Thursday, July 28, 2011

Arctic Update 3 – Sharks!

The Amunsden sent over a mechanic to fix the hydraulics – so no deploying the CTD by hand (we did seriously consider it). Our day of trawling with the icebreaker resulted in no fish. I don't know if that means their experiment failed or not. The scientists on board invited us over for dinner, then slept through the meal – so no boat came for us. Eventually, we got hungry and cooked up our own dinner. We were three scientists working together to cook instant rice and we failed. I didn't realize it is possible to screw up instant rice! We screwed up scallops too.

26 July 11, we went back to pull up the line of hooks we set out two days earlier (we didn't intend to leave the line in the water so long, but, we couldn't pull it up without hydraulics). Most the hooks were gone, we assumed fish took the bait, then shark took the fish. We caught a female greenland shark that was 3.5m – big, however, the largest of these sharks reach 7m (or more, according to Pat, a fisherman from Newfoundland who is one of the crew).

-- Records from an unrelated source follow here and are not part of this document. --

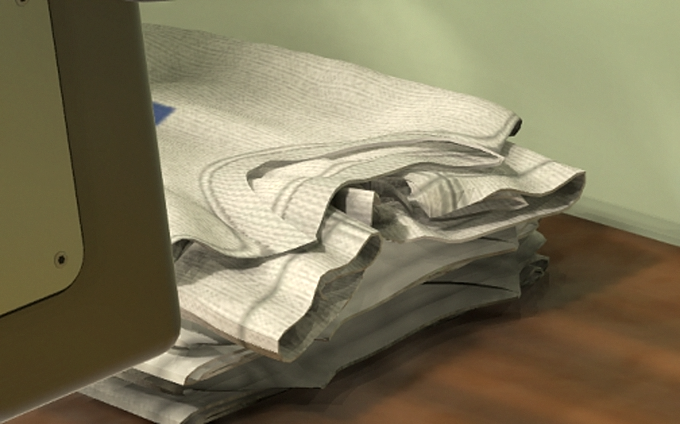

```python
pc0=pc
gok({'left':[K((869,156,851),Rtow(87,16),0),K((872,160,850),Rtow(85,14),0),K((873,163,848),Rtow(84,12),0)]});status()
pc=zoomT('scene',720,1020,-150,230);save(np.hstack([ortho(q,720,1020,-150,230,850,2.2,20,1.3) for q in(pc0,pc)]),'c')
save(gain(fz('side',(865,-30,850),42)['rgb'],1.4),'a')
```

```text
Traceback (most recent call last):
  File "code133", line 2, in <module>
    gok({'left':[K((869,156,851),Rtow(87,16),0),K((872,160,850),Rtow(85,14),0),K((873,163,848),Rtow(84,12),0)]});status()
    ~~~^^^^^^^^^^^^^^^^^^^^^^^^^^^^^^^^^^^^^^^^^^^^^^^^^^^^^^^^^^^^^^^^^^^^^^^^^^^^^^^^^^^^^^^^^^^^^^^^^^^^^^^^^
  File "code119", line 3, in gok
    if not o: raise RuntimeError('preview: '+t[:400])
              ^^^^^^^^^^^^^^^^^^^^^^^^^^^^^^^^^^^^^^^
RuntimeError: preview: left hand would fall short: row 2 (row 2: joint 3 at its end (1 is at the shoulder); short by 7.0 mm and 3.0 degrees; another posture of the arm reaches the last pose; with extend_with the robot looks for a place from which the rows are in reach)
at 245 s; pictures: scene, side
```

These aren't scary sharks, in fact they are the slowest swimming fish out there. They range from here, Baffin Island, to off the coast of Norway and quite a distance south, off the coast of Georgia at over 2000m in depth. We don't know if they go further, in fact, there is a lot we don't know about these sharks. Greenland sharks aren't as sleek as tropical ones. Their skin is blotchy gray – smooth in one direction and rough the other way (true of all sharks). Their fins are quite rounded. They have a thick layer to protect them from the cold It's not fat – something else like a collagen layer, whale sharks also have this. Most of them have a parasite hanging off their eyes rendering them essentially blind. Since, they hang out so deep, being blind is probably not a hindrance.

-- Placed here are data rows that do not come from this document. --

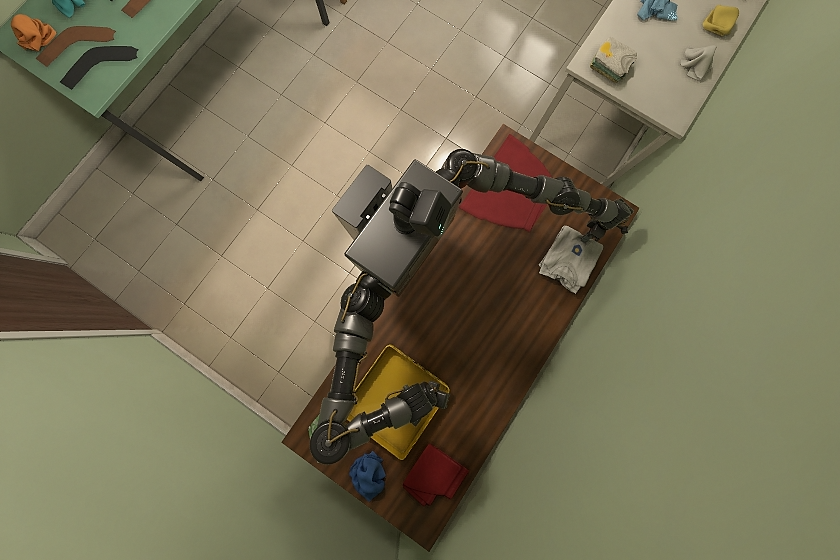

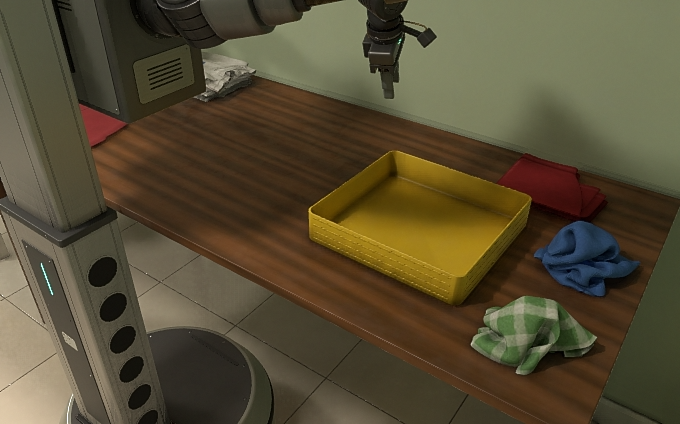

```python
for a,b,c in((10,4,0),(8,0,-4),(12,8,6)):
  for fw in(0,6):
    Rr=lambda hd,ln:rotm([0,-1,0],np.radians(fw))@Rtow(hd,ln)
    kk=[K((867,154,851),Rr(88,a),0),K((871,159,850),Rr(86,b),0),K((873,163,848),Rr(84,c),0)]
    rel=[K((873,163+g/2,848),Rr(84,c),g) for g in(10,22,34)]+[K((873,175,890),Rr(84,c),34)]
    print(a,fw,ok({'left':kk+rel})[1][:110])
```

In the morning of 27 July 11, we brought up another shark line, this time there was 13 sharks. Four had been munched on and were dead, as we brought them up to the surface to cut them free, northern fulmars (a sea bird with a head like a pigeon's) darted in for whatever scraps they could get. The ship was soon surrounded by these birds as they squabbled for the best spot. It took all day to tag the nine healthy sharks, all of them 2.5m and bigger. As soon as the fishing lines were in, I got my fourth CTD cast done.

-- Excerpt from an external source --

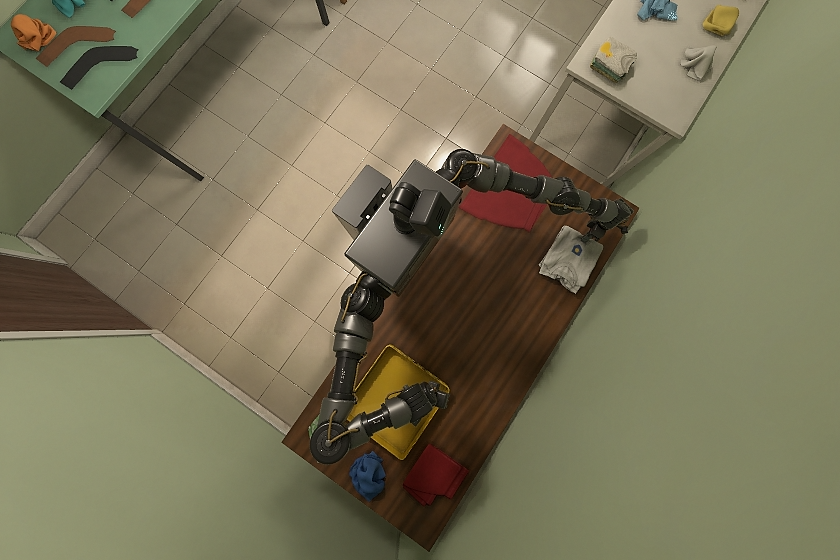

Late last night we arrived back in Pangurtung to refuel. The wind is expected to pickup, so, we may not be able to get back to work for a few days.

Arctic Update 2

looking from Pangurtung towards Cumberland Sound
The Pangurtung fjord is stunning – steep rock slopes with a few stunted flowers and grasses as the only ground cover. Boulders the size of houses look like they've been tossed around by long gone glaciers. Definitely a harsh landscape but, less alien that the endless sea ice in the Beaufort Sea. Arctic poppies and cotton bloom alongside a stunted form of fireweed. A few bursts of yellow from dandelions dot the landscape. On the beach, sparse patches of kelp indicate the high tide line. Small snails and little shrimp appear to be the only life in tide pools littered with tiny clam shells.

Pangurtung is larger than I expected, but still a very small town. It's situated part way along the fjord on a patch of rocky ground between the water and a hill. The town consists of a large group of houses built up off the ground surrounding a runway. Dirt and mud roads link everything together in town, but the roads don't lead to any other communities. In the store, pop costs over $4.00 a can.

On our first evening in Pangurtung (22 July 2011) we set out in a small boat to recover the closest moorings. In place since last summer, these moorings held receivers designed to pick up acoustic tag signals from passing fish and thermistors to measure water temperature – potentially a lot of good data. At out first stop, a gust of wind whisked one of the laminated sheets of acoustic release codes into the air. Fluttering, always just out of reach, the sheet settled onto the water and slowly sank. The sheet floated beneath the surface tantalizing close but, just out of reach of the boat hook. Codes for one acoustic release were lost.

An acoustic release holds on to an anchor (or whatever else you want it to hold on to) until it hears a specific code. When the code is right, the acoustic release lets go allowing a mooring, less the anchor (anchors typically get left behind), to rise to the surface. Because of the lost codes, one mooring stayed on the bottom, so we'll have to go back for it later. The rest of the moorings we recovered.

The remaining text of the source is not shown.